Lilliam Moro
Todos los seres humanos estamos expuestos en algún momento de nuestra vida, en mayor o menor medida, al síndrome de la ausencia del sentido del ridículo. Todo depende de si nuestro ego está acostumbrado a comportarse humildemente, sin afán de sobresalir, o si es un ego desmesurado, como le ocurre a algunos personajillos que solo tienen ego a falta de valores intrínsecos.
Este fenómeno se hace más evidente entre los dictadores que en el mundo han sido, quizás porque el poder los ciega de tal manera que pierden los límites. Juegan a ser un dios, y lo peor es que se lo creen. Estos individuos, causantes de las mayores catástrofes políticas y sociales, tienen siempre un gesto que los delata: no hay más que recordar imágenes de los discursos de Hitler, Mussolini y toda esa caterva de seres, y más recientemente a Fidel Castro moviendo las manos y los dedos desde la tribuna mientras declamaba encendidos discursos.

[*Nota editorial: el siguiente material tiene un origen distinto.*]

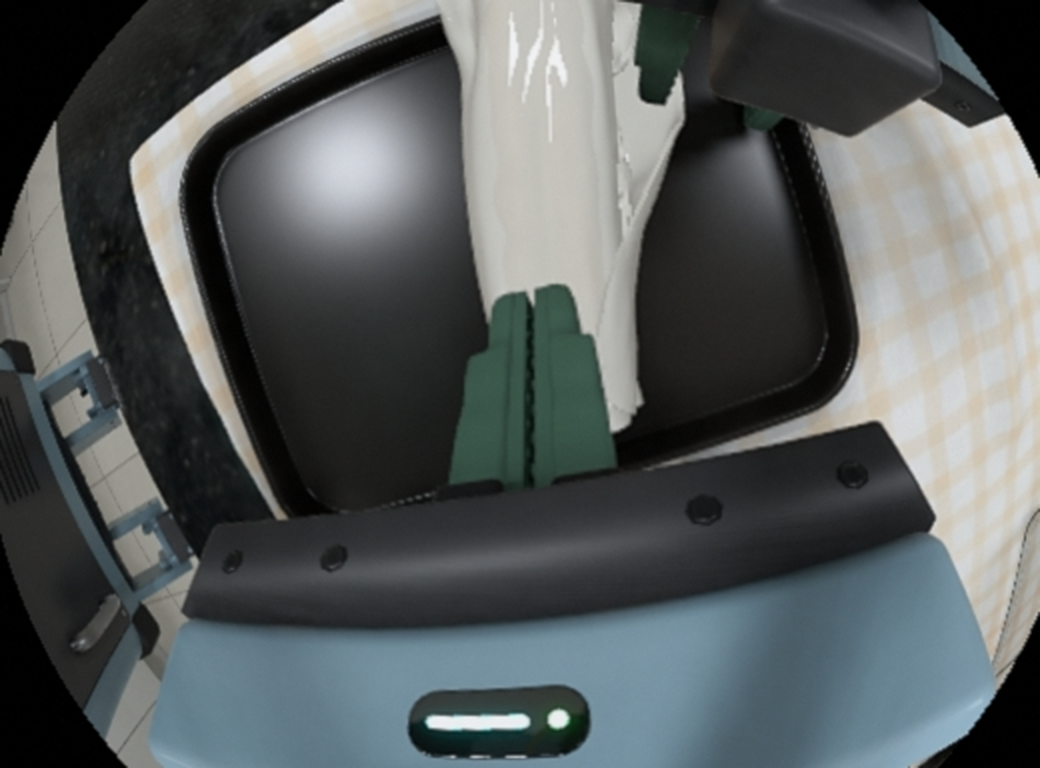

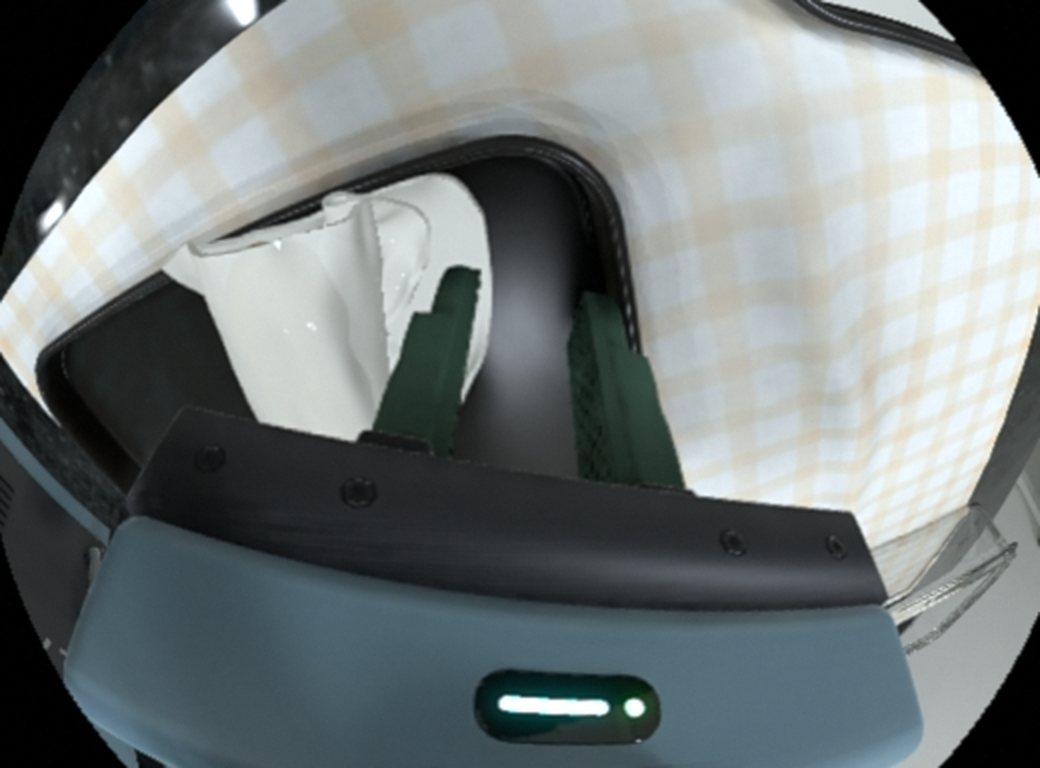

Pero el caso del difunto Hugo Chávez es para encabezar una antología: su ausencia total de sentido del ridículo se expresaba de diferentes maneras, desde su camisa roja o la que imitaba la bandera de Venezuela, hasta entonar la ranchera esa de "yo sigo siendo el rey". Su carencia tuvo además el añadido de la vulgaridad, una variante novedosa con sello personal.
Y para ser coherente hasta el final de los finales, ahora se presentará en público pero embalsamado: tieso, inerte, con un forzado rictus post mortem. Desde luego, ha roto los moldes hasta ahora conocidos. Es su mayor triunfo después de muerto el continuar siendo el paradigma de la ausencia del sentido del ridículo.